14 Giugno 2020
Il degrado di Corso Sicilia approda in Senato

Urania Giulia Rosina Papatheu, del gruppo FIBP-UDC, riferisce al Senato del degrado nella zona di Corso Sicilia. «Dislocate più forze dell’ordine».
La cronaca catanese è ormai abituata a sottolineare la situazione di degrado che assilla Corso Sicilia, che ormai imperversa da anni e sembra, a tratti, acuirsi.
Probabilmente per questo, il dibattito perpetuo rivendicato da Pietro Ivan Maravigna, presidente del Comitato dei residenti di Corso Sicilia sul degrado in cui riversa tale zona a causa dello spaccio di stupefacenti e della prostituzione routinaria, è finalmente approdato al Senato della Repubblica nel testo dell’atto della catanese Urania Giulia Rosina Papatheu, del gruppo FIBP-UDC rivolto al Ministero dell’Interno in cui della centralissima zona di Catania si sottolinea “l’adescamento dei clienti da parte delle prostitute, e la consumazione di rapporti sessuali a pagamento avviene in strada, all’aperto, dinanzi ai portoni delle abitazioni”, “risse tra le varie bande di diversa etnia, tra protettori e prostitute, tra spacciatori e tossicodipendenti, tra spacciatori e protettori, tra prostitute e clienti” e ‘le bancarelle dei venditori extracomunitari abusivi occupano illegalmente, per centinaia di metri, i portici di corso Sicilia”. Questo, solo per citare alcuni problemi evidenziati nel testo.
Papatheu: «Maggiore presenza forze dell’ordine in zona»

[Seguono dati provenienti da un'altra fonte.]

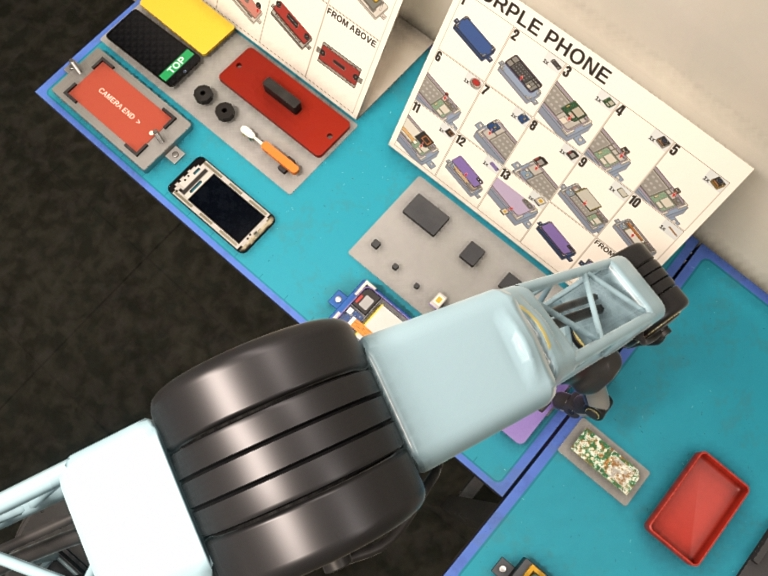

La senatrice Papatheu chiede “se il Ministro in indirizzo sia a conoscenza della grave situazione in atto in corso Sicilia a Catania e se non ritenga opportuno assumere provvedimenti urgenti ed indifferibili, finalizzati al rafforzamento immediato delle misure di sicurezza, ordine pubblico e controllo del territorio al fine di ripristinare i necessari presupposti di vivibilità sollecitati dagli abitanti; inoltre, “se non ritenga opportuno dislocare una maggiore presenza di forze dell’ordine in zona ed attivarsi, di concerto con le Istituzioni locali, al fine di prevedere misure che possano così consentire un percorso di riqualificazione sociale ed economica del territorio”.